Minister of Mines Walter Chidhakwa

MINES and Mining Development minister Walter Chidhakwa says there has been resistance, by some diamond miners, of the proposed consolidation of companies in the subsector as most risk losing out on shareholding as they did not make significant investment into their operations.

Seven companies operating in Marange namely Mbada Diamonds, Anjin, Marange Resources, Gye Nyame, Kusena, Jinan and the Diamond Mining Company are set to merge into one entity where Government will hold 50 percent.

Chidhakwa told the 2015 Zimbabwe Mining and Infrastructure Indaba that the firms misrepresented that they had invested significantly into mining equipment and machinery, yet they leased the equipment and had little value of their own on their balance sheets.

Chidhakwa said despite resistance, Government is not going to look back. “The drastic fall in diamond production calls for swift action as the companies have not invested beyond alluvial.

“Companies did not bring in the required capital for exploration as they concentrated on alluvial mining, that is why as Government we are moving to consolidate the companies to save the future of the sector and we are not looking back. Our position is that Government has enunciated a policy, and that policy is that we will have one diamond mining company in this country,” he said.

Chidhakwa said the consolidation model which is based on valuations of equipment and other investments will see other companies getting minimal shareholding as they were using hired equipment. “We needed to develop a model for bringing the companies together and we started with the valuations which unearthed such issues,” he said.
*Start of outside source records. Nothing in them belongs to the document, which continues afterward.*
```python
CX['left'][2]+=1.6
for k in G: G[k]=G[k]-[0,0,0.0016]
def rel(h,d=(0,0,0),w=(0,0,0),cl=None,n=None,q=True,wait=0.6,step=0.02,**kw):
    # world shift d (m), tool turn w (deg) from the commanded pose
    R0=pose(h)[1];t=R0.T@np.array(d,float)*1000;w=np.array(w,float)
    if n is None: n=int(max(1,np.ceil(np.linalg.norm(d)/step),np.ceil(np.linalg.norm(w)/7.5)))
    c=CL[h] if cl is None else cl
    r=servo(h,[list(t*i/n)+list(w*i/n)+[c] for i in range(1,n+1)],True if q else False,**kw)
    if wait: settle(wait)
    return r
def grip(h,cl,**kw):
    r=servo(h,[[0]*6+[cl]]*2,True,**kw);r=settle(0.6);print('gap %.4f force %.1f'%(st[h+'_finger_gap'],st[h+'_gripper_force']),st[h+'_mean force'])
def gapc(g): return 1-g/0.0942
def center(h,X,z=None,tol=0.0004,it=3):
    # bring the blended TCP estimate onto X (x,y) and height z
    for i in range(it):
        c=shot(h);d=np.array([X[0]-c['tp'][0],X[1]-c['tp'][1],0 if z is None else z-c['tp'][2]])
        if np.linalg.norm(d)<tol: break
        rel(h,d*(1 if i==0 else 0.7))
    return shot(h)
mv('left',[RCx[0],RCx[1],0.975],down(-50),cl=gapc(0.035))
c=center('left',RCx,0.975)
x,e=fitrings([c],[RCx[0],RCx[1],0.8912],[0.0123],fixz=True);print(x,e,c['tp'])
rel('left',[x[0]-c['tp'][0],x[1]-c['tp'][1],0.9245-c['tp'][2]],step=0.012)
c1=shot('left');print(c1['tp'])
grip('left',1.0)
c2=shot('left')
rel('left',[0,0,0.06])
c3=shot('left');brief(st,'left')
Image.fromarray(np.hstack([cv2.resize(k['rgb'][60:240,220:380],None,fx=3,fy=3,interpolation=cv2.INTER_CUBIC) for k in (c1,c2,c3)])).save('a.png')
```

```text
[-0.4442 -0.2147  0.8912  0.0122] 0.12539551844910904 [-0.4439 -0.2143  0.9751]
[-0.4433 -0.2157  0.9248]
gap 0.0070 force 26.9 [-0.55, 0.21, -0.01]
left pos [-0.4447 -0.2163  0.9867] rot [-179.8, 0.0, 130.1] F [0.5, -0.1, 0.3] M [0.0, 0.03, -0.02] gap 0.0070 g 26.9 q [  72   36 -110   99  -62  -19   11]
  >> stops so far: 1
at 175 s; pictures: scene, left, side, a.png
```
He said exploration holds the key to the future of the diamond sector as there are indications there are between 105 and 150 kimberlitic pipes in the mining area of Chiadzwa.

Chidhakwa said of all the mineral sectors in the country, it’s the diamond sector which is in shambles as there is a lot of misrepresentation.

The minister said Zimbabwe has put in place different policies that will enable it to achieve set targets under the country’s economic blueprint, ZimAsset. “The success of this blueprint is mainly hinged on exploration and beneficiation in the mining sector, that way the country will fully benefit from mining,” he said.

To address some of the issues affecting the mining sector, Chidhakwa, said Government is finalising amendments to the Mines and Minerals Act which will soon be tabled before parliament. “This will guarantee mineral exploration, give mines long tenure to mining leases and address issues of levies and taxes,” he said.

He said this will also lead to the completion of the computerised cadastral system that will see improved systems in applications and management of leases and claims. Earlier on, Ministry Secretary Professor Francis Gudyanga had indicated that government is in the process of raising the $2.5 mln required to complete the cadastral project.

Other Bills Chidhakwa noted include the Pan African University and Exploration Bills which have since been approved by Cabinet and are now waiting to go before Parliament.

He said a few companies have been holding onto large tracks of land with claims and not using them.  “For instance in chrome mining there are two large companies holding on to claims and Government has since engaged them to release the ground.

“At peak we used to export 600 tonnes of ferrochrome, so we want to have more players in the sector.”

He noted that platinum miners have since released ground to Government which will be given to other prospective investors. “Likewise we are also calling on the two chrome mining companies, Zimasco and ZimAlloys, to do the same so that production increases,” the minister said.

Meanwhile, the Chamber of Mines Zimbabwe (CoMZ) says Zimbabwe’s mining industry requires in excess of US$4 billion over the next five years to achieve full capacity as well as to fund expansion projects.

CoMZ president Toindepi Muganyi told the 7th Zimbabwe Mining and Infrastructure Indaba 2015 that strategies linked to the investment climate, fiscal and tax reforms in Zimbabwe will result in the opening up of lines of credit for the mining sector.

He said of the US$4 billion required, the platinum sector needs at least US$2,8 billion while gold requires US$0,6 billion to produce 22 tonnes and 30 tonnes respectively by the year 2020.

Coal and Chrome require US$0,42 billion and US$0,038 billion respectively. This will result in the two minerals each producing 18 million tonnes and 1,3 million tonnes respectively in the next five years.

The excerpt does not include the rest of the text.